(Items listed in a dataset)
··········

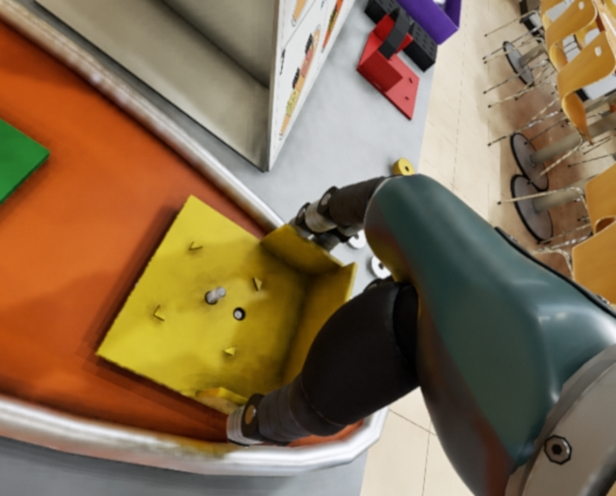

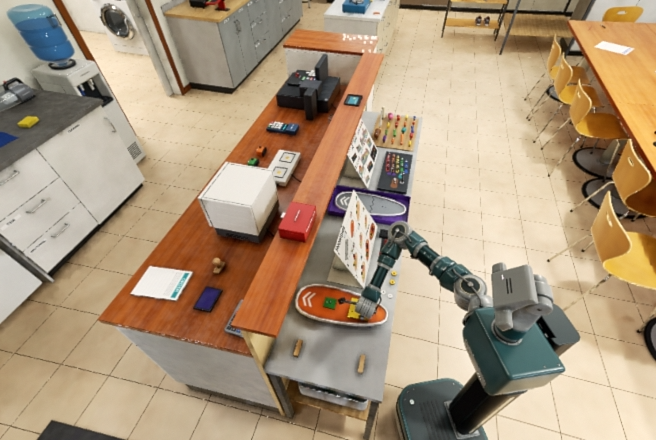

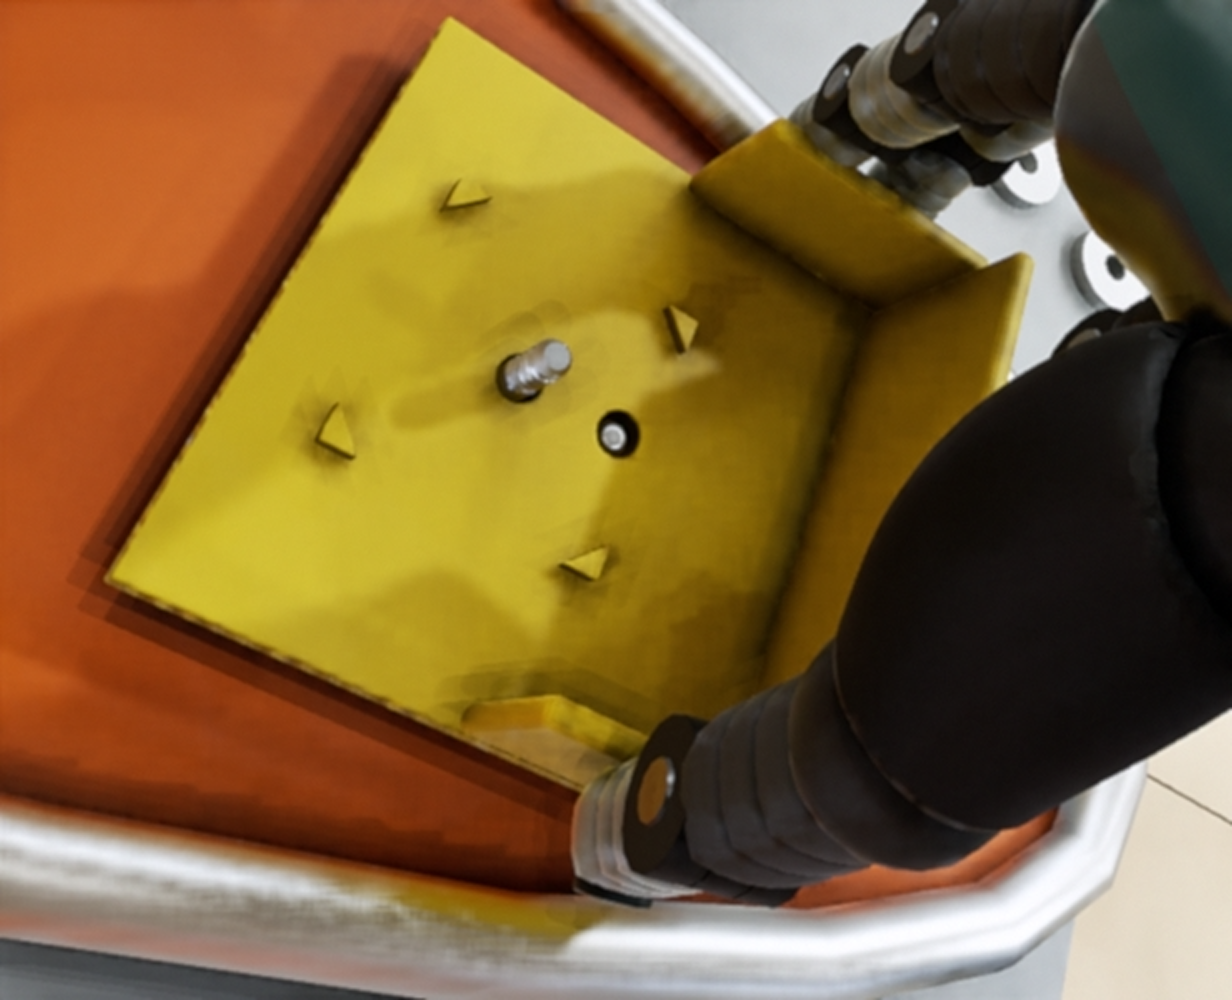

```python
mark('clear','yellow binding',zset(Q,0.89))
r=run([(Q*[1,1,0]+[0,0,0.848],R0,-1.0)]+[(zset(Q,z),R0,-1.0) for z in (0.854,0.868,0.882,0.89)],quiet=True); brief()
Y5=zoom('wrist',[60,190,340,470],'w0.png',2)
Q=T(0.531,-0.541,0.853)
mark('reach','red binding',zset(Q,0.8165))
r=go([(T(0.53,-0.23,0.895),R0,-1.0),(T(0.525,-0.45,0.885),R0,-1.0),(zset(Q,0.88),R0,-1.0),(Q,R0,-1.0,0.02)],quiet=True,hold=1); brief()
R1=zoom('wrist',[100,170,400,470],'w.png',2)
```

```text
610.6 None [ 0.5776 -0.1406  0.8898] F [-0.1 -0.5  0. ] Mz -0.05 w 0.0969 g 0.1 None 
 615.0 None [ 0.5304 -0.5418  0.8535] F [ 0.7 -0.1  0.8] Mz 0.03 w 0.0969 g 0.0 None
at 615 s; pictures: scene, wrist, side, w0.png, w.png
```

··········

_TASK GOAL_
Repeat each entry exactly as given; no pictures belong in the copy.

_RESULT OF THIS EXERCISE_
```python
mark('clear','yellow binding',zset(Q,0.89))
r=run([(Q*[1,1,0]+[0,0,0.848],R0,-1.0)]+[(zset(Q,z),R0,-1.0) for z in (0.854,0.868,0.882,0.89)],quiet=True); brief()
Y5=zoom('wrist',[60,190,340,470],'w0.png',2)
Q=T(0.531,-0.541,0.853)
mark('reach','red binding',zset(Q,0.8165))
r=go([(T(0.53,-0.23,0.895),R0,-1.0),(T(0.525,-0.45,0.885),R0,-1.0),(zset(Q,0.88),R0,-1.0),(Q,R0,-1.0,0.02)],quiet=True,hold=1); brief()
R1=zoom('wrist',[100,170,400,470],'w.png',2)
```

```text
610.6 None [ 0.5776 -0.1406  0.8898] F [-0.1 -0.5  0. ] Mz -0.05 w 0.0969 g 0.1 None 
 615.0 None [ 0.5304 -0.5418  0.8535] F [ 0.7 -0.1  0.8] Mz 0.03 w 0.0969 g 0.0 None
at 615 s; pictures: scene, wrist, side, w0.png, w.png
```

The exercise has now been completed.